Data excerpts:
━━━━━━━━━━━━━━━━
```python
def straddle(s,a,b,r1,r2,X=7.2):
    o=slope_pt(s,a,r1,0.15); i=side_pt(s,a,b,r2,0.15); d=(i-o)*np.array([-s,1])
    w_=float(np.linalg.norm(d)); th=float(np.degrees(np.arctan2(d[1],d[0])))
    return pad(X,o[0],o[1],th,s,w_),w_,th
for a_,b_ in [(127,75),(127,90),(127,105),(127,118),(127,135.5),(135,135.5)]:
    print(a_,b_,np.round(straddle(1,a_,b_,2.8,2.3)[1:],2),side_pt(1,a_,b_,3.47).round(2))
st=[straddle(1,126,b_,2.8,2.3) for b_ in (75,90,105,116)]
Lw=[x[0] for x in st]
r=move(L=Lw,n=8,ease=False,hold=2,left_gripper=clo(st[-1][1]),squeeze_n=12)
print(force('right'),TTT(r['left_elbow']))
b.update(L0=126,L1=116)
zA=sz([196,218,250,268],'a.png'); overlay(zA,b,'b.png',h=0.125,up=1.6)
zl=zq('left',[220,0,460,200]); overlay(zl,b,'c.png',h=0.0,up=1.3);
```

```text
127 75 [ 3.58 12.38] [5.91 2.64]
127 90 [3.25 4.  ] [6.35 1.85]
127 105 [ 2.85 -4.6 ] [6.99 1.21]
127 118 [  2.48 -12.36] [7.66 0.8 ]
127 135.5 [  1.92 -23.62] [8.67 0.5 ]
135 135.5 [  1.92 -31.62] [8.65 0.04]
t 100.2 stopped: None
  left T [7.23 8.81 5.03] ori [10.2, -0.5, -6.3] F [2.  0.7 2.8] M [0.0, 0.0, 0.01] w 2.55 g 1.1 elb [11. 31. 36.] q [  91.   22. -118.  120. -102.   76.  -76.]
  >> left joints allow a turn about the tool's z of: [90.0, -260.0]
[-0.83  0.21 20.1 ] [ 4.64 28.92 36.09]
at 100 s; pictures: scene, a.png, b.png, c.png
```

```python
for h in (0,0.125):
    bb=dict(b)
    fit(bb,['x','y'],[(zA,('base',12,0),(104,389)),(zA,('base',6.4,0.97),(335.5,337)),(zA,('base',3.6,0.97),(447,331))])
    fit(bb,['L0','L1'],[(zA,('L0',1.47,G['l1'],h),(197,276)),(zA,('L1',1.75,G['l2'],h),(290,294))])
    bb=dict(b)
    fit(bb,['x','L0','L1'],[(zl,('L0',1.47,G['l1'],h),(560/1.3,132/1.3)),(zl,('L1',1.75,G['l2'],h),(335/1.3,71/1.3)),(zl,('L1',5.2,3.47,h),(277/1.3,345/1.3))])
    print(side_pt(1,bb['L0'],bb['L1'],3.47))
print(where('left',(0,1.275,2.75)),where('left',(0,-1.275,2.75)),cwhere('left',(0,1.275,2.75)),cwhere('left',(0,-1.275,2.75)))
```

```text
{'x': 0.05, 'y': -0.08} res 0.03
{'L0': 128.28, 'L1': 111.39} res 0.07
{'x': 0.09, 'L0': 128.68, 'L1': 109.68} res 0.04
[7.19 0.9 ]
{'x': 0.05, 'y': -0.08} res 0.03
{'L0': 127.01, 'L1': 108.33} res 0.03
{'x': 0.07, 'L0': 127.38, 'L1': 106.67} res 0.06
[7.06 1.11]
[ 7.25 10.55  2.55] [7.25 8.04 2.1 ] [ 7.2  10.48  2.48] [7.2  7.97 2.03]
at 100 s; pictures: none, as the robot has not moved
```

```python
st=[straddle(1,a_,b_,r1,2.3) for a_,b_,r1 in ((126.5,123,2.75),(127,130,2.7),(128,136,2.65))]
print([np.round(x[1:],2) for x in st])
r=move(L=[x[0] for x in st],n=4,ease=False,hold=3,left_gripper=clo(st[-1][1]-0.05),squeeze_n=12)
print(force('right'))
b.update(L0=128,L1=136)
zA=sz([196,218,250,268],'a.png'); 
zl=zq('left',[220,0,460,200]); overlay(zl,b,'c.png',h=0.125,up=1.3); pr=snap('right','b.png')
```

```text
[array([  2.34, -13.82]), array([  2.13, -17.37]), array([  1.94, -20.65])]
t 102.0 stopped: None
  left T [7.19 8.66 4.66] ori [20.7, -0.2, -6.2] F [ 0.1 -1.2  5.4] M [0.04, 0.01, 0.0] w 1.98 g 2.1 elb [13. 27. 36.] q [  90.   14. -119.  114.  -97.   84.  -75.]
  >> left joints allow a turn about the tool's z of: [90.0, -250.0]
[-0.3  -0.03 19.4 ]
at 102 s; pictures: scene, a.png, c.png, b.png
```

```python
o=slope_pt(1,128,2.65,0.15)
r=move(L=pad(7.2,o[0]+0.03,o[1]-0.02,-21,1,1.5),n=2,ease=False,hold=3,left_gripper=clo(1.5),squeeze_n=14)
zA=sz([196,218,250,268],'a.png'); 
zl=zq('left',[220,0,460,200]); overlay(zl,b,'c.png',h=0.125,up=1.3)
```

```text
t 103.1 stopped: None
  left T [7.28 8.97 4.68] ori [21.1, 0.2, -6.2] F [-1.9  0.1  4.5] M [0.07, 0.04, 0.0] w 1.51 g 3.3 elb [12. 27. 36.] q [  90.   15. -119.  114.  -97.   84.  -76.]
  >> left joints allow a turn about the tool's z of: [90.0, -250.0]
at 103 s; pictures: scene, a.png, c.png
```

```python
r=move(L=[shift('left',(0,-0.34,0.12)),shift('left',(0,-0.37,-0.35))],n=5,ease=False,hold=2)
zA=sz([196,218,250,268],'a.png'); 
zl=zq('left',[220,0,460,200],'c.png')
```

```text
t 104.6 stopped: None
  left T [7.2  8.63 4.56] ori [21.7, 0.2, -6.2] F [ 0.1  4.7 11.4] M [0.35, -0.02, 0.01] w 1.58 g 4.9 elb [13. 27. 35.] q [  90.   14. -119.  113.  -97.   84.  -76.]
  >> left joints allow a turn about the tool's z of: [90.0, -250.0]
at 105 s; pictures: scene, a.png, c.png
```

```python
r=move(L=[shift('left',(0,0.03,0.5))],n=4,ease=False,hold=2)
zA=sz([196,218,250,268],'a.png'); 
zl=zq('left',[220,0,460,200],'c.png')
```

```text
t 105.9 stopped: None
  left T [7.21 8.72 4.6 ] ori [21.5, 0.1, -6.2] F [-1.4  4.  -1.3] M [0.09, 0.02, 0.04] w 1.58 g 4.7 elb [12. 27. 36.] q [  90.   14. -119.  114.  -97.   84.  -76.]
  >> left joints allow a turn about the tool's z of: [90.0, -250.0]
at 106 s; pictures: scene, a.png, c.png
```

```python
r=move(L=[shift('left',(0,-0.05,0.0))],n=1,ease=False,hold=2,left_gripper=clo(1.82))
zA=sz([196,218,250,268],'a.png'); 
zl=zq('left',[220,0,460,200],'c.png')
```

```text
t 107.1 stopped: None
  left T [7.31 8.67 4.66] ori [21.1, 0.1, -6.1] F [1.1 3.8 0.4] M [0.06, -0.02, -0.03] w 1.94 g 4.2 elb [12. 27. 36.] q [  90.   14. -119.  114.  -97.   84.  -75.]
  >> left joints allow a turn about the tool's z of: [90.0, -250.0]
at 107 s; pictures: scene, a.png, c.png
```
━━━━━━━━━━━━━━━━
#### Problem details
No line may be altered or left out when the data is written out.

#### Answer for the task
```python
def straddle(s,a,b,r1,r2,X=7.2):
    o=slope_pt(s,a,r1,0.15); i=side_pt(s,a,b,r2,0.15); d=(i-o)*np.array([-s,1])
    w_=float(np.linalg.norm(d)); th=float(np.degrees(np.arctan2(d[1],d[0])))
    return pad(X,o[0],o[1],th,s,w_),w_,th
for a_,b_ in [(127,75),(127,90),(127,105),(127,118),(127,135.5),(135,135.5)]:
    print(a_,b_,np.round(straddle(1,a_,b_,2.8,2.3)[1:],2),side_pt(1,a_,b_,3.47).round(2))
st=[straddle(1,126,b_,2.8,2.3) for b_ in (75,90,105,116)]
Lw=[x[0] for x in st]
r=move(L=Lw,n=8,ease=False,hold=2,left_gripper=clo(st[-1][1]),squeeze_n=12)
print(force('right'),TTT(r['left_elbow']))
b.update(L0=126,L1=116)
zA=sz([196,218,250,268],'a.png'); overlay(zA,b,'b.png',h=0.125,up=1.6)
zl=zq('left',[220,0,460,200]); overlay(zl,b,'c.png',h=0.0,up=1.3);
```

```text
127 75 [ 3.58 12.38] [5.91 2.64]
127 90 [3.25 4.  ] [6.35 1.85]
127 105 [ 2.85 -4.6 ] [6.99 1.21]
127 118 [  2.48 -12.36] [7.66 0.8 ]
127 135.5 [  1.92 -23.62] [8.67 0.5 ]
135 135.5 [  1.92 -31.62] [8.65 0.04]
t 100.2 stopped: None
  left T [7.23 8.81 5.03] ori [10.2, -0.5, -6.3] F [2.  0.7 2.8] M [0.0, 0.0, 0.01] w 2.55 g 1.1 elb [11. 31. 36.] q [  91.   22. -118.  120. -102.   76.  -76.]
  >> left joints allow a turn about the tool's z of: [90.0, -260.0]
[-0.83  0.21 20.1 ] [ 4.64 28.92 36.09]
at 100 s; pictures: scene, a.png, b.png, c.png
```

```python
for h in (0,0.125):
    bb=dict(b)
    fit(bb,['x','y'],[(zA,('base',12,0),(104,389)),(zA,('base',6.4,0.97),(335.5,337)),(zA,('base',3.6,0.97),(447,331))])
    fit(bb,['L0','L1'],[(zA,('L0',1.47,G['l1'],h),(197,276)),(zA,('L1',1.75,G['l2'],h),(290,294))])
    bb=dict(b)
    fit(bb,['x','L0','L1'],[(zl,('L0',1.47,G['l1'],h),(560/1.3,132/1.3)),(zl,('L1',1.75,G['l2'],h),(335/1.3,71/1.3)),(zl,('L1',5.2,3.47,h),(277/1.3,345/1.3))])
    print(side_pt(1,bb['L0'],bb['L1'],3.47))
print(where('left',(0,1.275,2.75)),where('left',(0,-1.275,2.75)),cwhere('left',(0,1.275,2.75)),cwhere('left',(0,-1.275,2.75)))
```

```text
{'x': 0.05, 'y': -0.08} res 0.03
{'L0': 128.28, 'L1': 111.39} res 0.07
{'x': 0.09, 'L0': 128.68, 'L1': 109.68} res 0.04
[7.19 0.9 ]
{'x': 0.05, 'y': -0.08} res 0.03
{'L0': 127.01, 'L1': 108.33} res 0.03
{'x': 0.07, 'L0': 127.38, 'L1': 106.67} res 0.06
[7.06 1.11]
[ 7.25 10.55  2.55] [7.25 8.04 2.1 ] [ 7.2  10.48  2.48] [7.2  7.97 2.03]
at 100 s; pictures: none, as the robot has not moved
```

```python
st=[straddle(1,a_,b_,r1,2.3) for a_,b_,r1 in ((126.5,123,2.75),(127,130,2.7),(128,136,2.65))]
print([np.round(x[1:],2) for x in st])
r=move(L=[x[0] for x in st],n=4,ease=False,hold=3,left_gripper=clo(st[-1][1]-0.05),squeeze_n=12)
print(force('right'))
b.update(L0=128,L1=136)
zA=sz([196,218,250,268],'a.png'); 
zl=zq('left',[220,0,460,200]); overlay(zl,b,'c.png',h=0.125,up=1.3); pr=snap('right','b.png')
```

```text
[array([  2.34, -13.82]), array([  2.13, -17.37]), array([  1.94, -20.65])]
t 102.0 stopped: None
  left T [7.19 8.66 4.66] ori [20.7, -0.2, -6.2] F [ 0.1 -1.2  5.4] M [0.04, 0.01, 0.0] w 1.98 g 2.1 elb [13. 27. 36.] q [  90.   14. -119.  114.  -97.   84.  -75.]
  >> left joints allow a turn about the tool's z of: [90.0, -250.0]
[-0.3  -0.03 19.4 ]
at 102 s; pictures: scene, a.png, c.png, b.png
```

```python
o=slope_pt(1,128,2.65,0.15)
r=move(L=pad(7.2,o[0]+0.03,o[1]-0.02,-21,1,1.5),n=2,ease=False,hold=3,left_gripper=clo(1.5),squeeze_n=14)
zA=sz([196,218,250,268],'a.png'); 
zl=zq('left',[220,0,460,200]); overlay(zl,b,'c.png',h=0.125,up=1.3)
```

```text
t 103.1 stopped: None
  left T [7.28 8.97 4.68] ori [21.1, 0.2, -6.2] F [-1.9  0.1  4.5] M [0.07, 0.04, 0.0] w 1.51 g 3.3 elb [12. 27. 36.] q [  90.   15. -119.  114.  -97.   84.  -76.]
  >> left joints allow a turn about the tool's z of: [90.0, -250.0]
at 103 s; pictures: scene, a.png, c.png
```

```python
r=move(L=[shift('left',(0,-0.34,0.12)),shift('left',(0,-0.37,-0.35))],n=5,ease=False,hold=2)
zA=sz([196,218,250,268],'a.png'); 
zl=zq('left',[220,0,460,200],'c.png')
```

```text
t 104.6 stopped: None
  left T [7.2  8.63 4.56] ori [21.7, 0.2, -6.2] F [ 0.1  4.7 11.4] M [0.35, -0.02, 0.01] w 1.58 g 4.9 elb [13. 27. 35.] q [  90.   14. -119.  113.  -97.   84.  -76.]
  >> left joints allow a turn about the tool's z of: [90.0, -250.0]
at 105 s; pictures: scene, a.png, c.png
```

```python
r=move(L=[shift('left',(0,0.03,0.5))],n=4,ease=False,hold=2)
zA=sz([196,218,250,268],'a.png'); 
zl=zq('left',[220,0,460,200],'c.png')
```

```text
t 105.9 stopped: None
  left T [7.21 8.72 4.6 ] ori [21.5, 0.1, -6.2] F [-1.4  4.  -1.3] M [0.09, 0.02, 0.04] w 1.58 g 4.7 elb [12. 27. 36.] q [  90.   14. -119.  114.  -97.   84.  -76.]
  >> left joints allow a turn about the tool's z of: [90.0, -250.0]
at 106 s; pictures: scene, a.png, c.png
```

```python
r=move(L=[shift('left',(0,-0.05,0.0))],n=1,ease=False,hold=2,left_gripper=clo(1.82))
zA=sz([196,218,250,268],'a.png'); 
zl=zq('left',[220,0,460,200],'c.png')
```

```text
t 107.1 stopped: None
  left T [7.31 8.67 4.66] ori [21.1, 0.1, -6.1] F [1.1 3.8 0.4] M [0.06, -0.02, -0.03] w 1.94 g 4.2 elb [12. 27. 36.] q [  90.   14. -119.  114.  -97.   84.  -75.]
  >> left joints allow a turn about the tool's z of: [90.0, -250.0]
at 107 s; pictures: scene, a.png, c.png
```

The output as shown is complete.